Los conservadores tentaron a la suerte, desafiaron la lógica electoral y este 4 de julio lo han pagado con el más doloroso correctivo. El primer mandatario tory del siglo XXI se la jugó, y ganó, con el plebiscito de Escocia; obtuvo en sus segundas generales, en 2015, una mayoría absoluta que ni él esperaba, pero lo que no había anticipado era la caja de Pandora que abriría con el referéndum de continuidad en la Unión Europea. Aquel 23 de junio de 2016 marcó un antes y un después, no solo en el destino de la sexta economía mundial, sino en el ADN de una formación que sustituyó el aura de estabilidad y competencia económica por tramas de corte shakespeariano, instalada en la conspiración, la insurgencia interna y el descabezamiento sistemático de sus líderes.

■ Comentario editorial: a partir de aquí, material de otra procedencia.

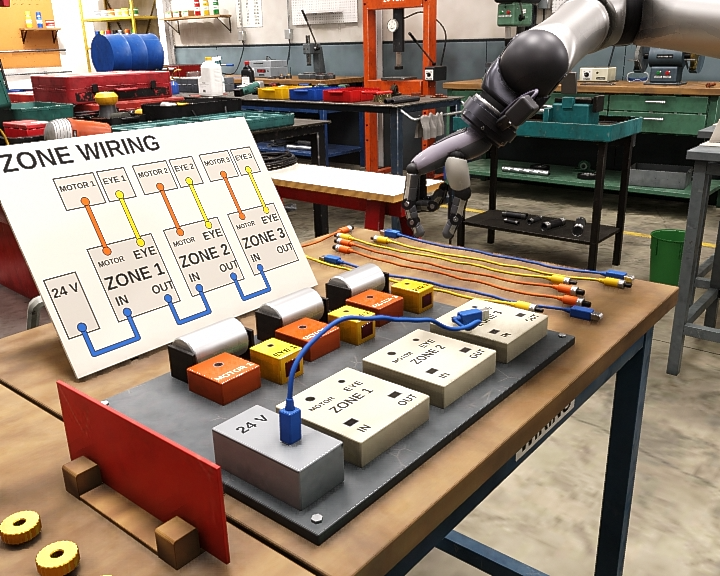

Como el retrato de Saturno devorando a sus hijos, de Francisco de Goya, uno tras otro, quienes se dejaron seducir por el influjo del Número 10 cayeron víctimas de un cáliz envenenado que acabó convirtiendo a uno de los partidos de referencia de la derecha europea en objeto humillación en casa y de mofa internacional.

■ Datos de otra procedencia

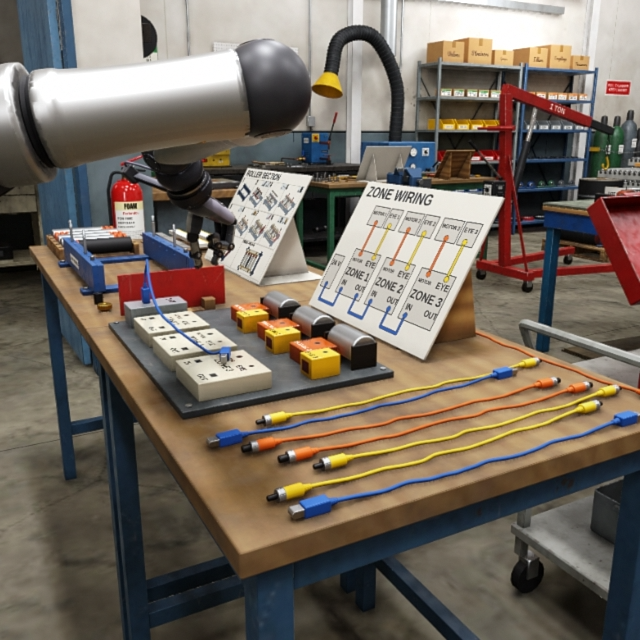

Cada premier tuvo su penitencia: Cameron, por creerse invencible y envidar con los cimientos del armazón institucional; Theresa May, segunda mujer en residir en Downing Street, por su incapacidad de aunar un consenso de mínimos en torno al Brexit; Boris Jonhson, por los escándalos, las mentiras, la desconsideración por las normas y tener su progreso personal como único credo; Liz Truss, por 49 días de caos que hacen del tercer nombre femenino en la historia del Número 10, el más breve también; y por último, Rishi Sunak, porque, además de evidenciar una ausencia de visión política, heredó un enfermo terminal, imposible de traer de vuelta a la vida.
La travesía en la oposición será árida y prolongada, pero la huella más letal no está tras los muros del Palacio de Westminster, ni en el complejo institucional que se erige en Downing Street. Los 14 años de dominio tory en el arranque de milenio no solo serán recordados por la herida auto-infligida del Brexit, una decisión que, según datos del propio Gobierno, dejará una dentellada de un 4% en el PIB británico y que ha reducido sensiblemente el peso del Reino Unido en el panorama geopolítico internacional.

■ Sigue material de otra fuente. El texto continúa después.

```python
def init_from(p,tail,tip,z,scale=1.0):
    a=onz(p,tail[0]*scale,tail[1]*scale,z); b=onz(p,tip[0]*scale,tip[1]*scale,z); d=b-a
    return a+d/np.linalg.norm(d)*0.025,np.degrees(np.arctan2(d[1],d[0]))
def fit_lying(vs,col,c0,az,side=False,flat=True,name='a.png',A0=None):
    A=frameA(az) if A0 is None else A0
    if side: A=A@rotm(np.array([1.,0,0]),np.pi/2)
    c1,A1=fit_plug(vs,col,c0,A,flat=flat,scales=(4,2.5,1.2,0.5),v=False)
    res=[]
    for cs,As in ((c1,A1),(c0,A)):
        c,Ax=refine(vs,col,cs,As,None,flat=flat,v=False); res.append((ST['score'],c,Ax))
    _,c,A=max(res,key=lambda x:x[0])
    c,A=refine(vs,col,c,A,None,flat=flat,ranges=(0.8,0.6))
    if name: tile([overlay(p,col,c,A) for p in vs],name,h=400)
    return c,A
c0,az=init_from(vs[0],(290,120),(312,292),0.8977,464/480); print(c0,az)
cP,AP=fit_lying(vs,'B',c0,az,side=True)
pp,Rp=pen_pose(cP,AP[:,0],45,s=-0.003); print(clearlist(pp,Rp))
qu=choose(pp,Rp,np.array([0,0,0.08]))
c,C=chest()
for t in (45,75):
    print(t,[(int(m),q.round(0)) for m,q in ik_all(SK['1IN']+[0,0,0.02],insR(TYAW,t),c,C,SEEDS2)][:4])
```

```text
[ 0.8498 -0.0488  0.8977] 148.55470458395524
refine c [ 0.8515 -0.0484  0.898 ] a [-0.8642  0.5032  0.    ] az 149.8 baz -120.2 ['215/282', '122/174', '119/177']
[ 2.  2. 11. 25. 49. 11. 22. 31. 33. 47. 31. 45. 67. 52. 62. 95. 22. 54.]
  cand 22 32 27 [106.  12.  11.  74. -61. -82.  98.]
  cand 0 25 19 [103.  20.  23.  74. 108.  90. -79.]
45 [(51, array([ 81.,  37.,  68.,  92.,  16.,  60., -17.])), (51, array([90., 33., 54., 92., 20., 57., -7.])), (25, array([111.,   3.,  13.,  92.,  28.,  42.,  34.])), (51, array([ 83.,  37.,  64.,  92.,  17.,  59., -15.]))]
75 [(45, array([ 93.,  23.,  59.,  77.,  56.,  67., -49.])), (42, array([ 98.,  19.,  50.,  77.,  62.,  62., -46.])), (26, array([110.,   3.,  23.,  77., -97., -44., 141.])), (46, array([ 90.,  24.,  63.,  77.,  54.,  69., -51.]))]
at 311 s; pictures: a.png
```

La señal más palpable es en el estado de un país que no solo ha castigado a su clase dirigente por las conjuras palaciegas, sino por un declive irrefutable, que hace de la pasada legislatura la primera en la historia en la que los estándares de vida son peores que cuando comenzó. Más allá de luchas de poder, personalismos y hogueras de vanidades, los conservadores dejan una economía estancada; una reducción dramática de los servicios públicos y un severo recorte de gasto en el sistema del bienestar, que además de consecuencias sociales, ha deteriorado peligrosamente la sanidad pública, antaño uno de los grandes orgullos británicos.
El sacrosanto Servicio Nacional de Salud (NHS, en sus siglas en inglés), pese a estar, teóricamente, a salvo de los tijeretazos, no ha experimentado una mejora de financiación acorde y las listas de espera están en niveles récord. Por si fuera poco, la bajada de gasto no se limitó al ámbito social, sino que también a la inversión, y el saldo de la gestión financiera tampoco resulta favorable para los tories: si habían llegado al poder con la promesa de restaurar el orden de las arcas públicas, en la actualidad, la deuda pública está en el 100% del PIB y, pese a las alertas de la bomba fiscal que durante la campaña atribuían a un potencial Ejecutivo laborista, la carga tributaria se encuentra en su nivel más alto en 70 años.